2021.7.26
, EurekAlert より:
大規模な季節性および集団内のビタミンD状態の差異を考慮して臨床試験をデザインするための新奇なツールセットを開発した、という愛蘭トリニティカレッジダブリンからの研究報告。
本研究は、ビタミンD補給が特定の疾患に対して有効であるかどうかを確立するための臨床試験の枠組みを提供するものだという。
ビタミンD欠乏症は様々な疾患と関連している。ビタミンDと疾患の間には因果関係が存在する可能性もあるが、別の要因との相互作用でビタミンDが影響を及ぼしているように見えるだけかもしれない。

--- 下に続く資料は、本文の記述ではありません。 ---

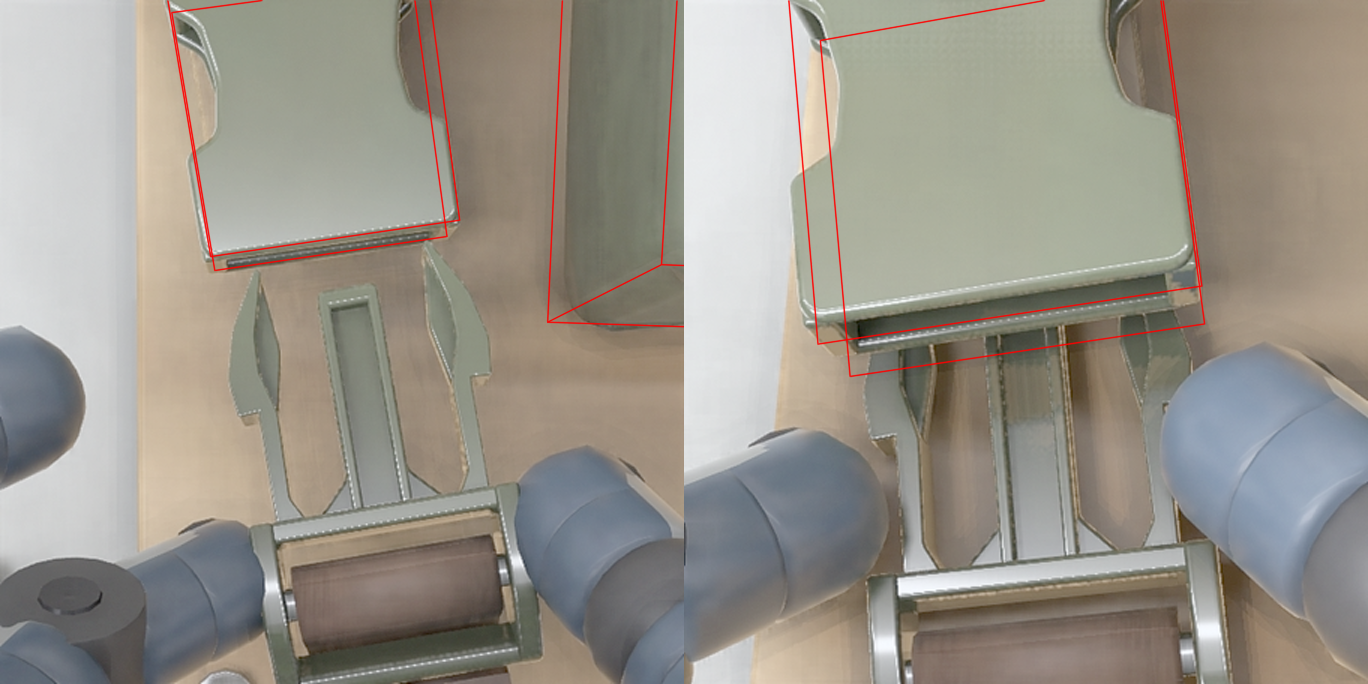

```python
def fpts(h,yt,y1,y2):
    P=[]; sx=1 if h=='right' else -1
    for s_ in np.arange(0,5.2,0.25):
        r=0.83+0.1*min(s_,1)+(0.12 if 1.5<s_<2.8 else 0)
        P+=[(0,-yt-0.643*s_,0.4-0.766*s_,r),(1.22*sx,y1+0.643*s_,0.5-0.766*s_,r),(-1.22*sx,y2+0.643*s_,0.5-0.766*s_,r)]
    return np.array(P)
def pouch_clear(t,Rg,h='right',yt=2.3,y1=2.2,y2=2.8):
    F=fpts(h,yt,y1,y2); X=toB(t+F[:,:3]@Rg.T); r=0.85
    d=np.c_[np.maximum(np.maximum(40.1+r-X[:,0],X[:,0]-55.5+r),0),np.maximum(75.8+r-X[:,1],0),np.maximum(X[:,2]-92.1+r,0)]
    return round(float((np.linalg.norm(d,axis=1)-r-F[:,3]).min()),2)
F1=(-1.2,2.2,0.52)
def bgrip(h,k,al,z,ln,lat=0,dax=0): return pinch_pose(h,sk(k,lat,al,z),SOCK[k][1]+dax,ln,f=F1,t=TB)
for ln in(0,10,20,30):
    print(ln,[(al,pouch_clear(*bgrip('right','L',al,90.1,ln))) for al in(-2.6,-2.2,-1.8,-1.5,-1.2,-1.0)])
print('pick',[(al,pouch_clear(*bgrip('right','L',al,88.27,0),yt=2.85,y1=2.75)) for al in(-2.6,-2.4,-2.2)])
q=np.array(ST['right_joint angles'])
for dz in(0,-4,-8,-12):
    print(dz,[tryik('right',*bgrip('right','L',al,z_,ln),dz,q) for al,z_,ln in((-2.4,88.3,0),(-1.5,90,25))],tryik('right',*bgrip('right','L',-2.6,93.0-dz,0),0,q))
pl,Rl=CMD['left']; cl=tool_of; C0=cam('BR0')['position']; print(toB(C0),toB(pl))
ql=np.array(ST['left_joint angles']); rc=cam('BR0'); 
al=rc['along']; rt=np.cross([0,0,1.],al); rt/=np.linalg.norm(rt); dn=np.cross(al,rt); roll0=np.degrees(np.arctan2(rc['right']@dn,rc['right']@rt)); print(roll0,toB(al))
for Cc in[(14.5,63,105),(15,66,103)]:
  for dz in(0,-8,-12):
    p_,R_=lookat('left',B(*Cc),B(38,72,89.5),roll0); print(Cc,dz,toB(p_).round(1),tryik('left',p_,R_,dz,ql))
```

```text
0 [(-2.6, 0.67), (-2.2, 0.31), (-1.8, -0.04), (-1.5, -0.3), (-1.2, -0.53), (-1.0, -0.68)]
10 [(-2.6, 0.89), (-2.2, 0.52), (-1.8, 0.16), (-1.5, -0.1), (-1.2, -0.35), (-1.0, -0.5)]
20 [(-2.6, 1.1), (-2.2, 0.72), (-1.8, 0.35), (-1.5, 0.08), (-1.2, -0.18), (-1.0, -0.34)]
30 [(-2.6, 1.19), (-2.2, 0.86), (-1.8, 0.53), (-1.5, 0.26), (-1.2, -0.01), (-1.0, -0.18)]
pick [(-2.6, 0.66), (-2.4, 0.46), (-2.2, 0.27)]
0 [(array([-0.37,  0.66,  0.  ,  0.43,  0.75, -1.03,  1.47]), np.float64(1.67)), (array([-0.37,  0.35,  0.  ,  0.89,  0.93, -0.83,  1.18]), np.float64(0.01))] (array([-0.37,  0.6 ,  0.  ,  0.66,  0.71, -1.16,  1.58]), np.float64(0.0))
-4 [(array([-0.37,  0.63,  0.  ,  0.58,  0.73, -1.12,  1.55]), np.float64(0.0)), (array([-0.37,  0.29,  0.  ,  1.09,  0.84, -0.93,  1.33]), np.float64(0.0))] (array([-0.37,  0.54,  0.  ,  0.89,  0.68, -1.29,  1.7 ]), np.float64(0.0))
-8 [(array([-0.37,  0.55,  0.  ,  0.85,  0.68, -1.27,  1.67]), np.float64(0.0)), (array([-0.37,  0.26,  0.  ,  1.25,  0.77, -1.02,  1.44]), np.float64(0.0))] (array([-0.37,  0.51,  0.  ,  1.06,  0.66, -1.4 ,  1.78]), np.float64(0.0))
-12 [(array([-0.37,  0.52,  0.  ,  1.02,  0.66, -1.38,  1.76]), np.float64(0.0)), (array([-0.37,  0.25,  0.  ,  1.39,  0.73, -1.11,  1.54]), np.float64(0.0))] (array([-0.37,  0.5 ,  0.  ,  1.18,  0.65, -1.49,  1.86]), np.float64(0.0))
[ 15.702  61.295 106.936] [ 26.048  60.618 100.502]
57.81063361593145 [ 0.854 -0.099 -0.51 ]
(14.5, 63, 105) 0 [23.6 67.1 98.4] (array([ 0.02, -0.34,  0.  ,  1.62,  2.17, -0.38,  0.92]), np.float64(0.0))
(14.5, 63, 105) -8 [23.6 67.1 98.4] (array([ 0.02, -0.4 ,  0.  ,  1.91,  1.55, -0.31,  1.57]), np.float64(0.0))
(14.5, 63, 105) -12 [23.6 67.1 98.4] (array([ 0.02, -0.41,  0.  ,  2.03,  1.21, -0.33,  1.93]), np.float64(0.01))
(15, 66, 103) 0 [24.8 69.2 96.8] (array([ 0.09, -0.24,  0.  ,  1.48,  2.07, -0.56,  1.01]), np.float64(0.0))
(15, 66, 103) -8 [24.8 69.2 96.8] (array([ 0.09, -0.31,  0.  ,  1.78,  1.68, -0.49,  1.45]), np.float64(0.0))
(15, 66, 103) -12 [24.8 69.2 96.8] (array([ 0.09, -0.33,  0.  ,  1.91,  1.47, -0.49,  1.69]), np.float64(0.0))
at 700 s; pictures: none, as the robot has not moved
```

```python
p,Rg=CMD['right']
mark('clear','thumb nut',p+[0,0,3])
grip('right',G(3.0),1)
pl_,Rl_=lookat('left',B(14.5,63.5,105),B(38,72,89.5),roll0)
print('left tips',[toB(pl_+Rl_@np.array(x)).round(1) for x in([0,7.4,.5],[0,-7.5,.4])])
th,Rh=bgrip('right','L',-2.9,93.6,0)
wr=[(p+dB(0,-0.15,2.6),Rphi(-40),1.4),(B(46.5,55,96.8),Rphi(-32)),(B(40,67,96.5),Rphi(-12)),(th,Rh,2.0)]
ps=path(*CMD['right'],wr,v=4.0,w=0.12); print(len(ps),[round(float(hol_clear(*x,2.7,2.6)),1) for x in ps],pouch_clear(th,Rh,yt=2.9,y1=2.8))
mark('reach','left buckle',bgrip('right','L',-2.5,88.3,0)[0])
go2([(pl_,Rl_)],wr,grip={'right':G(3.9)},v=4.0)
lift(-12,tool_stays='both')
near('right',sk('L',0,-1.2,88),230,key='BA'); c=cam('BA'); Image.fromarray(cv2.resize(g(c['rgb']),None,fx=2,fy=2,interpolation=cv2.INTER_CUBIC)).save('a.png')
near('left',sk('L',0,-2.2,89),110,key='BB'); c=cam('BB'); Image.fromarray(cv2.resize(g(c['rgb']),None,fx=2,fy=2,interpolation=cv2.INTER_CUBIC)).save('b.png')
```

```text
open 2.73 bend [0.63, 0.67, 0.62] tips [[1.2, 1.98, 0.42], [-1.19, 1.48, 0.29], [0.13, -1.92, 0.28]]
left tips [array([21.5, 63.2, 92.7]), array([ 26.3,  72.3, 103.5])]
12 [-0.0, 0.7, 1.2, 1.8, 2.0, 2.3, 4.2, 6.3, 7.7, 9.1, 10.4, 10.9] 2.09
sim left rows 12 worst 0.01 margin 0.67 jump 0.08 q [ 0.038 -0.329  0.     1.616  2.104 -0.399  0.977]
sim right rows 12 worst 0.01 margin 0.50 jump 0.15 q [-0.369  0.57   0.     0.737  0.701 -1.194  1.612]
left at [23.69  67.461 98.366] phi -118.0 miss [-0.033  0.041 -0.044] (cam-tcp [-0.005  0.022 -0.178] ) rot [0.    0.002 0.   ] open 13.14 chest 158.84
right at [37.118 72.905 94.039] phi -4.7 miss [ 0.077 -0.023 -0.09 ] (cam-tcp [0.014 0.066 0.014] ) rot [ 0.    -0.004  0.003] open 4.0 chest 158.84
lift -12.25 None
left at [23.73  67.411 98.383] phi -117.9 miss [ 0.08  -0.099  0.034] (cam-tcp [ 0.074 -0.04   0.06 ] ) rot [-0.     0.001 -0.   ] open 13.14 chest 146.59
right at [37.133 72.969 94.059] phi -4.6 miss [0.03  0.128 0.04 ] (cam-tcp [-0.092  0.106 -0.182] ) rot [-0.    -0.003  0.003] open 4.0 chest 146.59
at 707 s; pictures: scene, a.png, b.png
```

多くの観察研究及び実験研究から、ビタミンD補給が健康に有益であることが示唆されているが、ランダム化臨床試験(RCT)は多くの場合利益を示すことができていない。観察研究とRCTの結果の実質的な不一致は、公衆衛生上の激しい議論の的ともなっている。
この議論の過程で前面に出てきたのが、参加者間にビタミンD状態の大きな違いがあるために、ビタミンD補給の効果を見つけるのが困難になっている、というものである。最初から良好なビタミンD状態の健康な人にそれ以上の改善を期待するのは合理的ではない。ビタミンDがある疾患を100%予防できるとしても、全ての参加者が十分なビタミンD状態であれば補給の効果は見られないだろう、というのである。

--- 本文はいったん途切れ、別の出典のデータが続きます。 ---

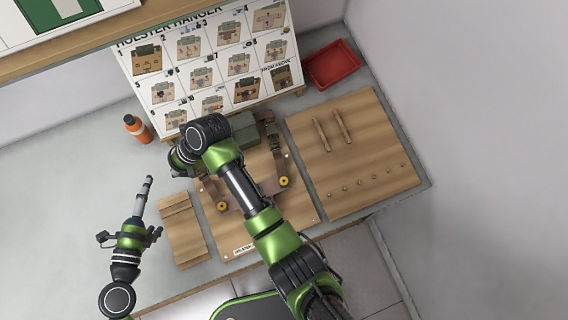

研究チームは、夏にピークがあり冬に谷がある年間のビタミンD状態に個人間の変動を考慮したモデルを考案した。人々のベースラインのビタミンD状態の違いや、日照強度の変化による季節変動など、ビタミンDの臨床試験に干渉する可能性のある重要な問題を初めて体系的に調査したという。
そして、季節変動と相まって、参加者間のビタミンD状態の個人差が、真の効果を検出する臨床試験の能力に有害な影響を与える可能性があることを示した。
本研究においては、ビタミンDのRCTを成功させるための適切なサンプルサイズの決定に特に焦点が当てられている。集団内と季節性の変動を考えることで、充分な統計的パワーを得るための最小サイズが決められる。
調査の結果は、治療効果を検出できなかったいくつかのRCTで使用されたサンプルサイズが十分ではなかったことを示唆している。これらの研究では、ビタミンD補給が実際に機能していないのか(真の陰性)、またはサンプルサイズが小さすぎて検出されなかった(偽の陰性)かを知ることはできない。この結果は、充分に大きなサンプルを使用して、こうした問題の多くを再検討する必要がある可能性を示唆している。
研究チームによれば、適切な試験デザインによって、ビタミンDのRCTの統計的検出力は向上させることができる。それは、試験を実施する時期と、さらに重要なことは何人の参加者を集めるかを考慮して、ベースラインのビタミンD状態を調べることだという。
「我々の血中ビタミンDレベルは、季節変動する。我々のツールを使用すると、研究者はこれらの重要な特性を考慮しながら研究計画を立てることができる」と主任研究者のジェイソン・ワイズ博士はコメントしている。